Car la presque totalité de ces premiers décors, notamment au niveau des linteaux et des tympans de ces premières villas a été réalisé de façon plus économique en céramique cloisonnée d’après les dessins de Guimard. Ils ont tous été exécutés et en partie édités par Muller & Cie. On se réfèrera à notre ouvrage La Céramique et la Lave émaillée d’Hector Guimard qui les décrit entièrement pour l’hôtel Roszé (1891), l’hôtel Louis Jassedé (1893), la villa Charles Jassedé (1893), l’hôtel Delfau (1894) et la galerie Carpeau (1894-1895). Ces décors sont constitués d’éléments séparés avec motif de début, de milieu et de fin, illustrant des motifs floraux plus ou moins identifiables.
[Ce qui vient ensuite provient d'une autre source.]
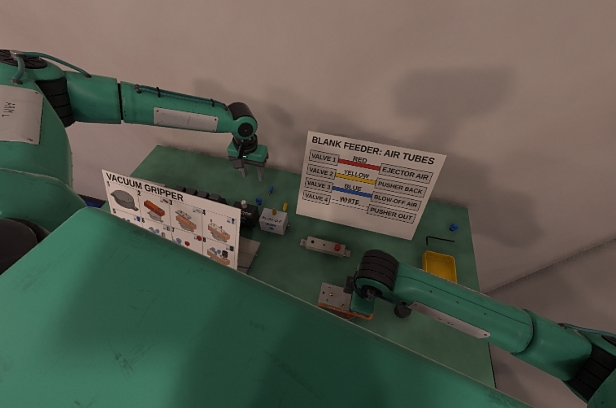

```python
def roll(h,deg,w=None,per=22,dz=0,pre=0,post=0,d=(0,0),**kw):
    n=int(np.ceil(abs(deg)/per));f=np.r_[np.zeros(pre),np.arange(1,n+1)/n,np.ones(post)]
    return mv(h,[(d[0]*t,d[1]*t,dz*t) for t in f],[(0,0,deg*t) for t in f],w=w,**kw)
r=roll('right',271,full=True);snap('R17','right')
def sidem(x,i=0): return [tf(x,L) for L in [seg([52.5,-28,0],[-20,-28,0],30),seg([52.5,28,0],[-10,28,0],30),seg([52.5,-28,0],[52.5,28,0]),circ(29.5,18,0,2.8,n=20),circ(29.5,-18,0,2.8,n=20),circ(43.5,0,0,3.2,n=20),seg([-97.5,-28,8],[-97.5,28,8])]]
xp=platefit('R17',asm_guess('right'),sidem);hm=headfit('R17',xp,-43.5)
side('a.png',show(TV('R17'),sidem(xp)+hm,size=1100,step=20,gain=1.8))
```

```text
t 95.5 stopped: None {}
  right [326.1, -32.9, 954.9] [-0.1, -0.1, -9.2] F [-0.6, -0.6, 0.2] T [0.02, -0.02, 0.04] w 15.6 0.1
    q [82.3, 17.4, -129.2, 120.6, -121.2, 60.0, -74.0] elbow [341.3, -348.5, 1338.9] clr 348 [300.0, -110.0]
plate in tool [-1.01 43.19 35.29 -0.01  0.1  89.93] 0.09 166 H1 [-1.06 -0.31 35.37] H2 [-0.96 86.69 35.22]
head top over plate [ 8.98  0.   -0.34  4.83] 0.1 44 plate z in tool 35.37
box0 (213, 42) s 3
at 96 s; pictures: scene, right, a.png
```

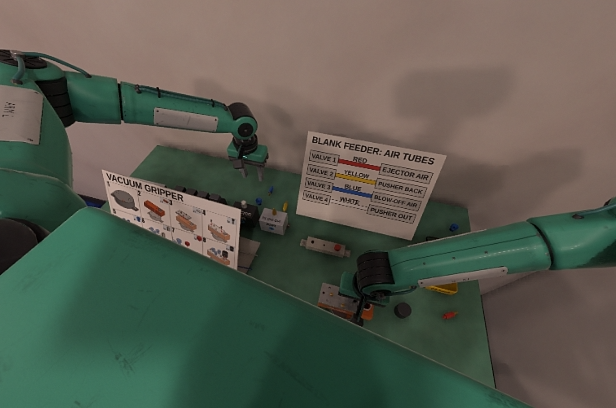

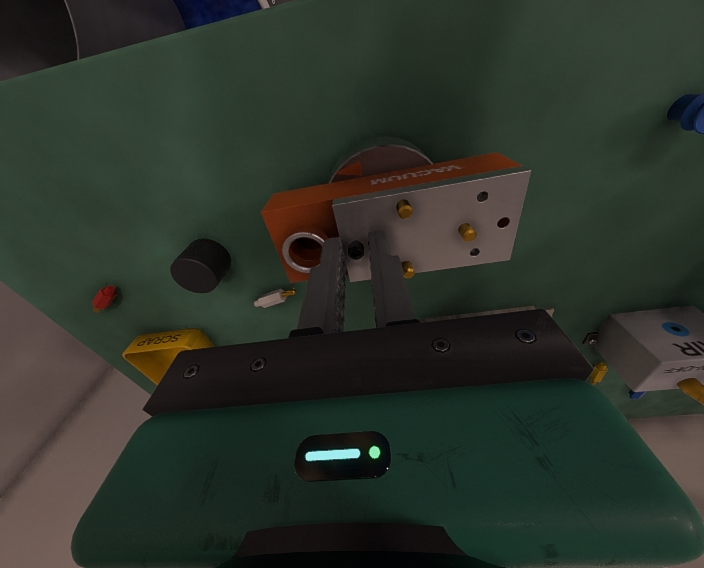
D’autres décors sont plus simplement composés d’éléments identiques répétés (métopes), souvent encadrés par des barres métalliques orthogonales. Avec la métope n° 13, Guimard évolue stylistiquement par rapport aux motifs précédents en évoquant la poussée d’un bouton floral repoussant ses involucres avec une stylisation qui en rend la lecture difficile au premier abord.
Pour les façades du Castel Béranger (1895-1898), immeuble qui a marqué son entrée dans le style Art nouveau, Guimard a également conçu des décors de linteaux. Quelques-uns sont en pierre sculptée, particulièrement épais et occupant toute la hauteur de la corniche du 4e étage de la façade sur rue.
Mais la plupart des décors de linteaux des façades du Castel sont beaucoup plus discrets, masquant un linteau métallique par des métopes encadrées par des lames métalliques. Techniquement, Guimard agit ici dans la continuité de sa mise en place de décors de linteaux quelques années plus tôt sur l’hôtel Louis Jassedé et la villa Charles Jassedé. Mais stylistiquement, ses motifs ont évolué vers un modelage où l’évocation du monde du vivant est perceptible mais sans que l’on puisse réellement identifier une espèce, ni même la rattacher au règne animal ou végétal. Les colorations ont également changé, passant d’aplats de couleurs vives cloisonnées à des camaïeux de couleurs ocres ou bleutées fondues.
Comme nous l’avons établi dans le livre sur la céramique de Guimard, les décors extérieurs en céramique émaillée du Castel Béranger ont été produits par Gilardoni & Brault et non en grès par Bigot. Cependant nous savons qu’un exemplaire de cette métope a été repéré à Cour-Cheverny dans le Loir-et-Cher[2]. Sa localisation à 25 km de Mer, lieu d’implantation de l’entreprise A. Bigot et Cie, dans une zone géographique où la diffusion de Gilardoni & Brault était nulle, introduit un doute quant à son attribution. Contrairement aux autres décors en céramique des façades du bâtiment, ce modèle précis de métope pourrait donc avoir été produit par Bigot.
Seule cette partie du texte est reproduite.